Menon served as Joint Secretary to the Simla Conference in June 1945. In 1946, he was appointed Political Reforms Commissioner to the British Viceroy.

==India and his contributions==

===Instrument of Accession===

Menon was the political advisor of the last Viceroy of India, Lord Louis Mountbatten. When the interim Government had collapsed due to the rivalry between the Indian National Congress and the Muslim League, Menon had proposed to Mountbatten, Jawaharlal Nehru and Sardar Vallabhbhai Patel, the Indian leaders, the Muslim League's plan to partition India into two independent nations - India and Pakistan. Menon drafted the Instrument of Accession, a legal document that allowed princely states to accede to either India or Pakistan. This was crucial in bringing many states, like Bikaner and Baroda, into the Indian union.

Menon's resourcefulness during this period caught the eye of Sardar Patel, who would become the Deputy Prime Minister of India in 1947. He became the envoy to negotiate with the Maharajas.

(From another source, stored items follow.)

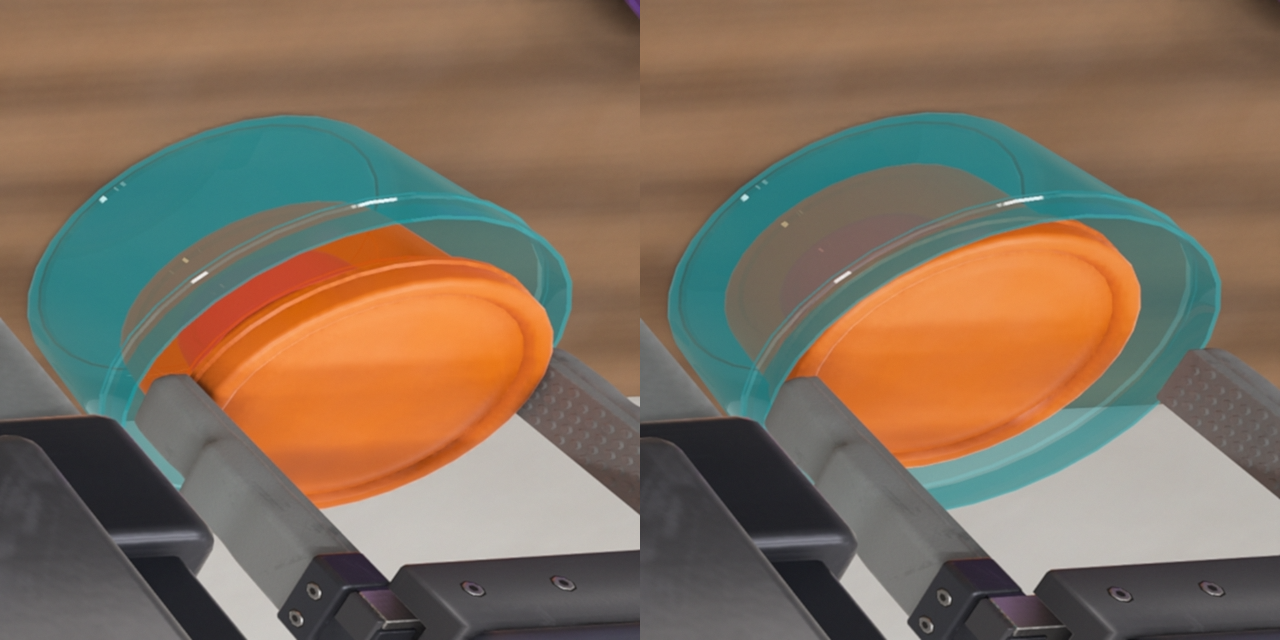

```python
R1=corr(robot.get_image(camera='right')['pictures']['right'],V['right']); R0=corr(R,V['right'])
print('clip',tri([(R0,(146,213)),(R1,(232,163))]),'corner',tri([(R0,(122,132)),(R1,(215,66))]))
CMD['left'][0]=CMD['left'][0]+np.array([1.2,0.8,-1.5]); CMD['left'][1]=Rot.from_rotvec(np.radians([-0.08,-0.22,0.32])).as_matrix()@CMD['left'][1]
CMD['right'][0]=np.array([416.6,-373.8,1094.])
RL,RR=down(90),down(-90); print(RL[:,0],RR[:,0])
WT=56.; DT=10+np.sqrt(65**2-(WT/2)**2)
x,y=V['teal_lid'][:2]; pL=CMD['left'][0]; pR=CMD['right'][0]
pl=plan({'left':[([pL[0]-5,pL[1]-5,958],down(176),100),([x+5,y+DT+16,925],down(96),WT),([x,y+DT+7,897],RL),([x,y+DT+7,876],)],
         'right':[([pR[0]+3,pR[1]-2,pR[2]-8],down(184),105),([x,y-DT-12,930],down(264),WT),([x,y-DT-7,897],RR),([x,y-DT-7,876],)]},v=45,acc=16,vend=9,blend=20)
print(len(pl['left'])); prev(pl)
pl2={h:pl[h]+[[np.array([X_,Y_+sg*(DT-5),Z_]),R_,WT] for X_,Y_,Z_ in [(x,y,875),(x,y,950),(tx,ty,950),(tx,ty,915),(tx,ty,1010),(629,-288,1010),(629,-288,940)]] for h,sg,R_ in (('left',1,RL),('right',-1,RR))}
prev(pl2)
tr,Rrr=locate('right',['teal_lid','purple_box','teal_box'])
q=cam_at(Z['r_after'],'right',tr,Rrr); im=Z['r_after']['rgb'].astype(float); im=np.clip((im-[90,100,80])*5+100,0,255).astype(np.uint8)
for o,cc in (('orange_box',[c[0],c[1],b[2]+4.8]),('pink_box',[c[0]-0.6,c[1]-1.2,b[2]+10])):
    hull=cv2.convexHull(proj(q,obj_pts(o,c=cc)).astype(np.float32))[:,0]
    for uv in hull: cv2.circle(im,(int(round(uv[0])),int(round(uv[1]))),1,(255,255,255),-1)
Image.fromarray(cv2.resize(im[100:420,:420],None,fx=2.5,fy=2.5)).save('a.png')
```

V.P. Menon was present at the meeting between Lord Mountbatten and Hanwant Singh, Maharaja of Jodhpur. It was at this meeting that Hanwant Singh signed the instrument of accession to India. After he had signed and the Viceroy Mountbatten left, only Menon remained was in the room with the Maharaja. The Maharaja took out a .22 calibre pistol and pointed it at Menon and said "I refuse to take your dictation". Menon told him that he would be making a very serious mistake by threatening him and would not be able to get the accession abrogated in any case.

===Junagadh===

In August 1947, the Nawab of Junagadh—a Muslim ruler presiding over a predominantly Hindu state surrounded by Indian territory—signed the Instrument of Accession with Pakistan, becoming the first princely state to do so. India strongly objected to this decision, arguing that Junagadh’s accession to Pakistan violated both geographic contiguity and the will of its Hindu-majority population. India responded by imposing a blockade, instigating political instability, and facilitating defections among local vassal states to accede to India. Eventually, administrative control passed to India when Junagadh’s rulers sought intervention amid unrest, followed by a plebiscite in February 1948, in which over 99.9% voted to join India, leading to its formal annexation and merger into Saurashtra State.

As Secretary of the States Department, V. P. Menon was deeply involved in the diplomatic and legal maneuvers surrounding Junagadh’s accession. On 17 September 1947, just after Pakistan accepted Junagadh’s accession, he visited the state to deliver India’s protest directly to Sir Shah Nawaz Bhutto, the Dewan, insisting that the accession be retracted—though Bhutto cited international law to claim its validity. Menon also worked behind the scenes to mobilize local leaders, including journalists and activists like Samaldas Gandhi, supporting the formation of a provisional government ("Arziee Hukumat"), which amplified internal dissent against the Nawab’s decision. His negotiations and legal framing laid the groundwork for India to assert control over Junagadh, culminating in India's formal administration takeover and the 1948 plebiscite.

===Hyderabad===

Following Indian independence in August 1947, the Nizam of Hyderabad—Mir Osman Ali Khan—refused to join either India or Pakistan and declared Hyderabad an independent sovereign state, hoping to continue under British suzerainty despite being surrounded by Indian territory and ruled over a predominantly Hindu population. India insisted Hyderabad accede, citing geographic contiguity and internal security. A Standstill Agreement signed in November 1947 temporarily extended administrative relations but notably did not allow Indian troops into the state, fearing that Hyderabad was using the interval to strengthen its position and build ties with Pakistan-backed militias known as the Razakars. As lawlessness grew and the Razakars began terrorizing the populace, India launched Operation Polo ("police action") in September 1948. Within five days, the Indian Army secured Hyderabad, the Nizam capitulated on 17 September, and a plebiscite was avoided—Hyderabad was formally integrated into India. The aftermath saw widespread communal violence; official estimates cite 30,000–40,000 civilian deaths, while other accounts put the toll closer to 200,000.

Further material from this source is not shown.